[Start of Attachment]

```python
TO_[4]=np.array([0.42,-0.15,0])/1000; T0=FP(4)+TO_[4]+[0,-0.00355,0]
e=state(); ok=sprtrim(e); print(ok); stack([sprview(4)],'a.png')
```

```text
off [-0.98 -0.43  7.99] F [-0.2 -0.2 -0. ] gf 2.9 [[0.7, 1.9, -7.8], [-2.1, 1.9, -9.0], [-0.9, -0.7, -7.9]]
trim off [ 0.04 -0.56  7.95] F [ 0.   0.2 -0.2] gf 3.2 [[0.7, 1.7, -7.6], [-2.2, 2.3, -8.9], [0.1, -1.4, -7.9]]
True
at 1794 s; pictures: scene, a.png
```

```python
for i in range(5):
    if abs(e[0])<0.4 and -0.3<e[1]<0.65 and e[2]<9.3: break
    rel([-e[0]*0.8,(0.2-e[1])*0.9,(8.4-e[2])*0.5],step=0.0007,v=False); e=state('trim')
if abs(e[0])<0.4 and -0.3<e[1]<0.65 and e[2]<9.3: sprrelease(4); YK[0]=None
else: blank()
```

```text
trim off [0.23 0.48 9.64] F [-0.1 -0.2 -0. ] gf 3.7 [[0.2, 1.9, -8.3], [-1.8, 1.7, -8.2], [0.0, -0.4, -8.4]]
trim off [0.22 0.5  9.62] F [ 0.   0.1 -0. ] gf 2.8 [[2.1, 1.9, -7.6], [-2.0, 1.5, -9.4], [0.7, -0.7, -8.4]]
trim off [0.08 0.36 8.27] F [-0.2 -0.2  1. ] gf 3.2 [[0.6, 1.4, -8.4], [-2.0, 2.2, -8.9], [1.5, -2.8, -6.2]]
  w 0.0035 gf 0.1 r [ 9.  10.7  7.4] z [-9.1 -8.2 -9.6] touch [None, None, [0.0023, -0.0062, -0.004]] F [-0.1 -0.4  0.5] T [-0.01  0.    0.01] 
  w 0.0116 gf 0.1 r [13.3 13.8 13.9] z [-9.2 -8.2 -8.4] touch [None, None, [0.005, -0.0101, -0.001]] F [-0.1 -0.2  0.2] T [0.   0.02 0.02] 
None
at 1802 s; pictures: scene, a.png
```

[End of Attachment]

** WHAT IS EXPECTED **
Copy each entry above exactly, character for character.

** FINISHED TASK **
```python
TO_[4]=np.array([0.42,-0.15,0])/1000; T0=FP(4)+TO_[4]+[0,-0.00355,0]
e=state(); ok=sprtrim(e); print(ok); stack([sprview(4)],'a.png')
```

```text
off [-0.98 -0.43  7.99] F [-0.2 -0.2 -0. ] gf 2.9 [[0.7, 1.9, -7.8], [-2.1, 1.9, -9.0], [-0.9, -0.7, -7.9]]
trim off [ 0.04 -0.56  7.95] F [ 0.   0.2 -0.2] gf 3.2 [[0.7, 1.7, -7.6], [-2.2, 2.3, -8.9], [0.1, -1.4, -7.9]]
True
at 1794 s; pictures: scene, a.png
```

```python
for i in range(5):
    if abs(e[0])<0.4 and -0.3<e[1]<0.65 and e[2]<9.3: break
    rel([-e[0]*0.8,(0.2-e[1])*0.9,(8.4-e[2])*0.5],step=0.0007,v=False); e=state('trim')
if abs(e[0])<0.4 and -0.3<e[1]<0.65 and e[2]<9.3: sprrelease(4); YK[0]=None
else: blank()
```

```text
trim off [0.23 0.48 9.64] F [-0.1 -0.2 -0. ] gf 3.7 [[0.2, 1.9, -8.3], [-1.8, 1.7, -8.2], [0.0, -0.4, -8.4]]
trim off [0.22 0.5  9.62] F [ 0.   0.1 -0. ] gf 2.8 [[2.1, 1.9, -7.6], [-2.0, 1.5, -9.4], [0.7, -0.7, -8.4]]
trim off [0.08 0.36 8.27] F [-0.2 -0.2  1. ] gf 3.2 [[0.6, 1.4, -8.4], [-2.0, 2.2, -8.9], [1.5, -2.8, -6.2]]
  w 0.0035 gf 0.1 r [ 9.  10.7  7.4] z [-9.1 -8.2 -9.6] touch [None, None, [0.0023, -0.0062, -0.004]] F [-0.1 -0.4  0.5] T [-0.01  0.    0.01] 
  w 0.0116 gf 0.1 r [13.3 13.8 13.9] z [-9.2 -8.2 -8.4] touch [None, None, [0.005, -0.0101, -0.001]] F [-0.1 -0.2  0.2] T [0.   0.02 0.02] 
None
at 1802 s; pictures: scene, a.png
```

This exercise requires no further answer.